Paper ID: 2204.11942
Meta-AF: Meta-Learning for Adaptive Filters
Jonah Casebeer, Nicholas J. Bryan, Paris Smaragdis
Adaptive filtering algorithms are pervasive throughout signal processing and have had a material impact on a wide variety of domains including audio processing, telecommunications, biomedical sensing, astrophysics and cosmology, seismology, and many more. Adaptive filters typically operate via specialized online, iterative optimization methods such as least-mean squares or recursive least squares and aim to process signals in unknown or nonstationary environments. Such algorithms, however, can be slow and laborious to develop, require domain expertise to create, and necessitate mathematical insight for improvement. In this work, we seek to improve upon hand-derived adaptive filter algorithms and present a comprehensive framework for learning online, adaptive signal processing algorithms or update rules directly from data.

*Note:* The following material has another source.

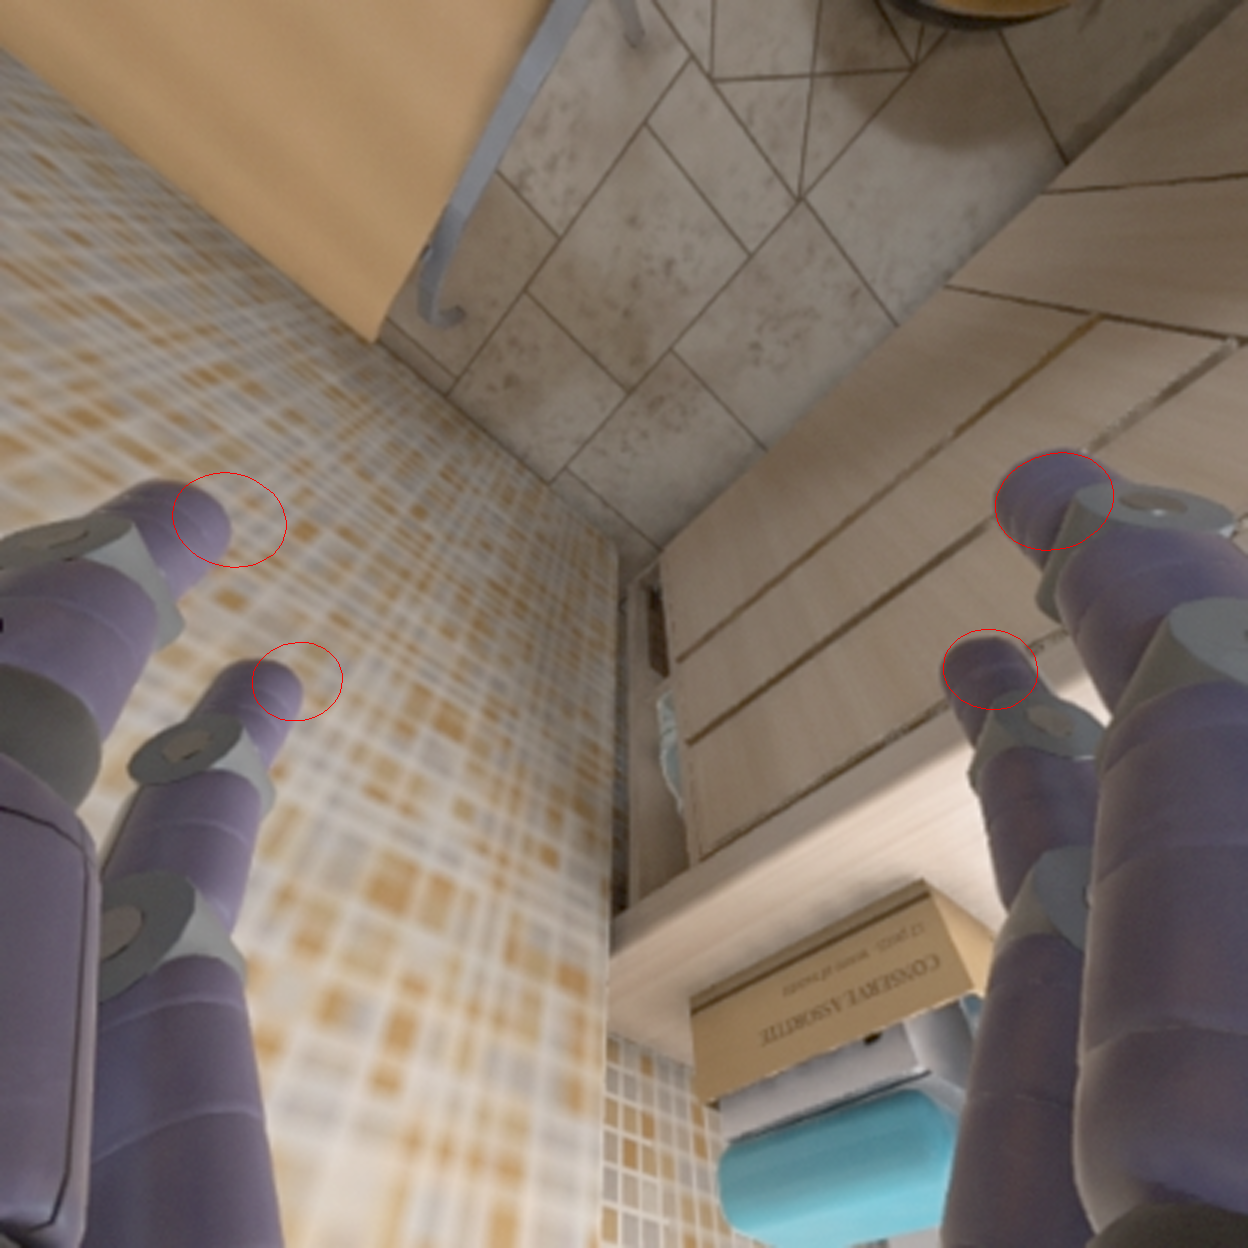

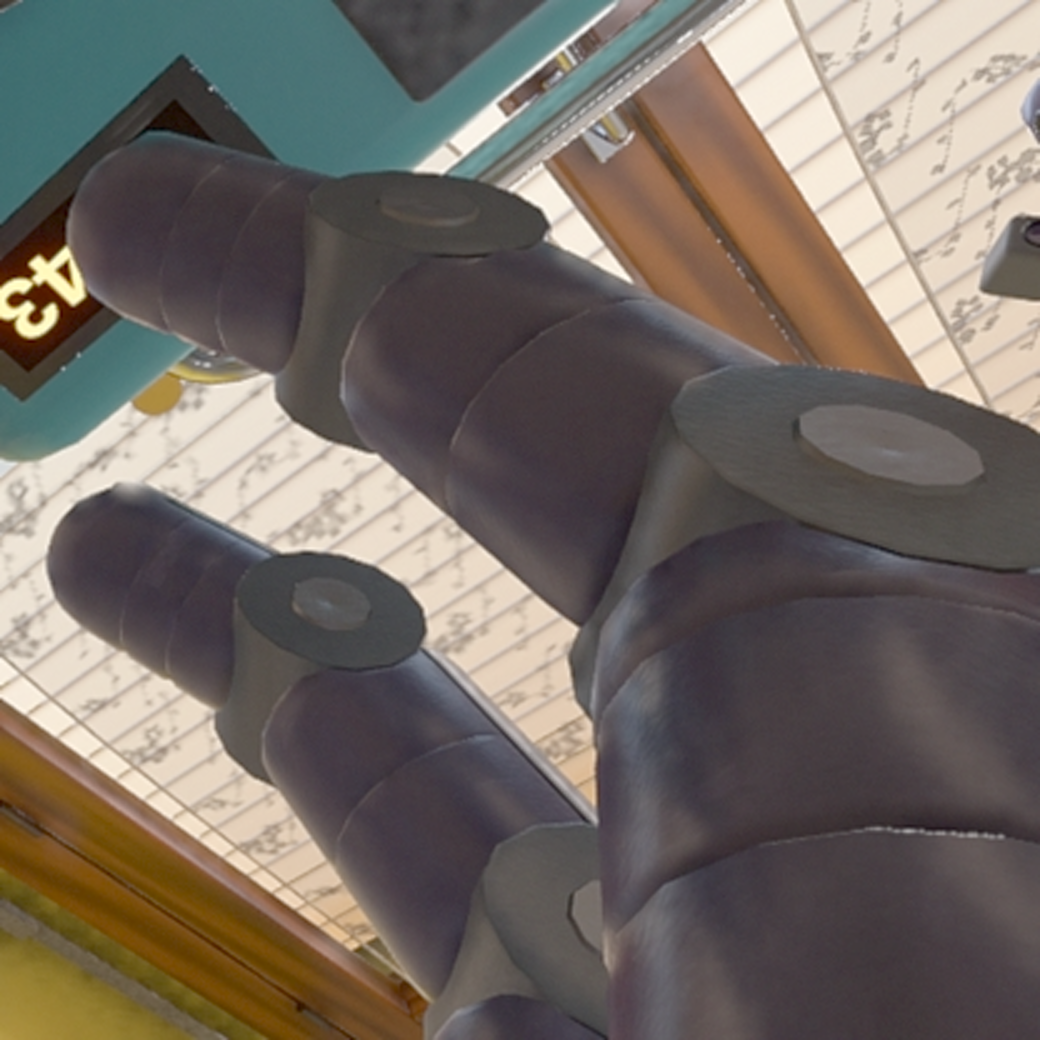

To do so, we frame the development of adaptive filters as a meta-learning problem in the context of deep learning and use a form of self-supervision to learn online iterative update rules for adaptive filters. To demonstrate our approach, we focus on audio applications and systematically develop meta-learned adaptive filters for five canonical audio problems including system identification, acoustic echo cancellation, blind equalization, multi-channel dereverberation, and beamforming. We compare our approach against common baselines and/or recent state-of-the-art methods. We show we can learn high-performing adaptive filters that operate in real-time and, in most cases, significantly outperform each method we compare against -- all using a single general-purpose configuration of our approach.